A whimsically entertaining toy box recreating and remixing a lot of classic literary stories and tropes. The puzzle prompts are just vague enough to make solving them feel satisfying, but rarely stumping. Its literary allusions and the jokes it makes with them are sophisticated enough to feel rewarding to pick up on, but still very familiar overall; the resolution to Nietzsche’s first appearance was particularly funny and on-the-nose. The animation while swapping out various actors and scenes is charming, and its technical seamlessness makes experimenting feel frictionless. That’s especially helpful during the epilogue’s bonus chapters and stamp challenges, as focused as they are on mischievously recasting prior chapters in a new light.

This is also the perfect sort of game for Netflix to offer on mobile and I’m glad they did. It’s rewarding to play even just for a few minutes, great with touch controls, and its brief overall playtime isn’t a value consideration when it comes with an existing subscription.

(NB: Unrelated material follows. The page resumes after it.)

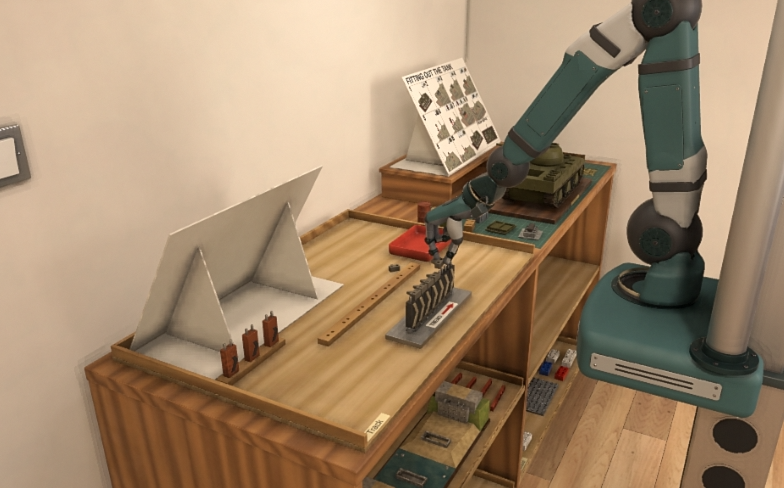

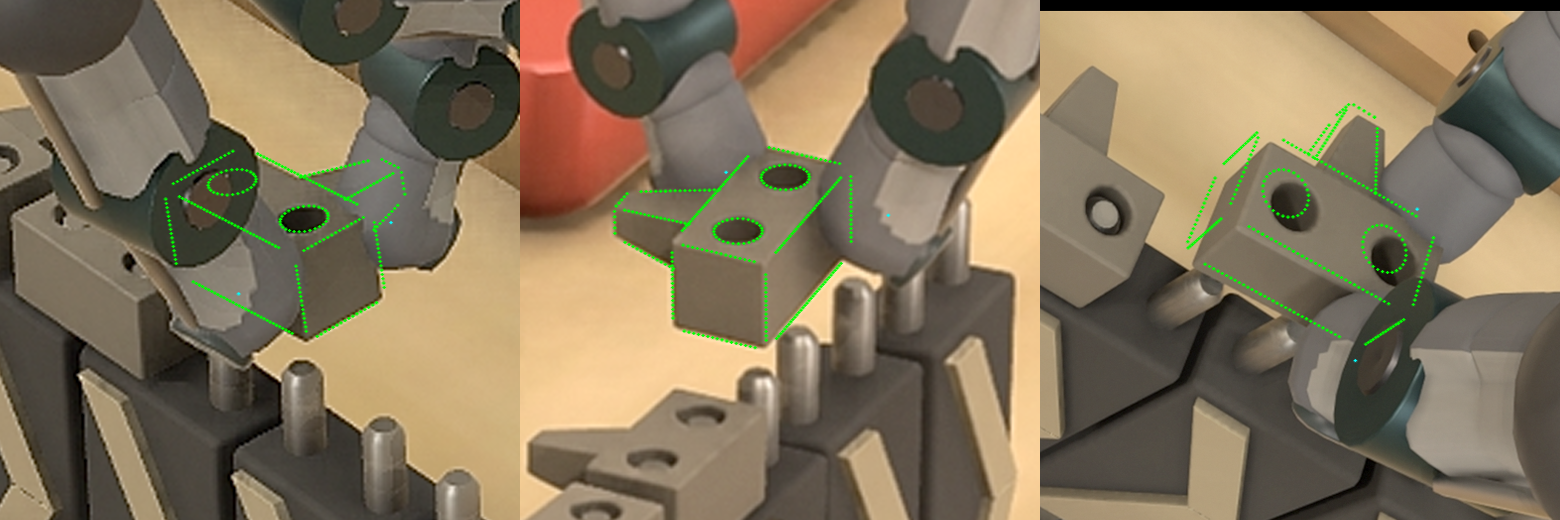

Brilliantly clever level design set in a truly imaginative alien environment; each of its varied low-poly aesthetics is beautiful. The nested “worlds-within-worlds” concept could be imposing and prone to stumping, but they’re smart to constantly constrain the active puzzle space to manageable bounds so I never felt overwhelmed with recursive spatial possibility, but still felt rewarded upon each delayed epiphany.

(On a side note, wow does Cocoon make Somerville look even more unfortunate in retrospect. They’re attempting broadly similar iterations on the aesthetics and gameplay of Limbo+Inside, but Cocoon feels like it came to all the right decisions while Somerville got mired in all the wrong ones and never figured out how to fix itself.)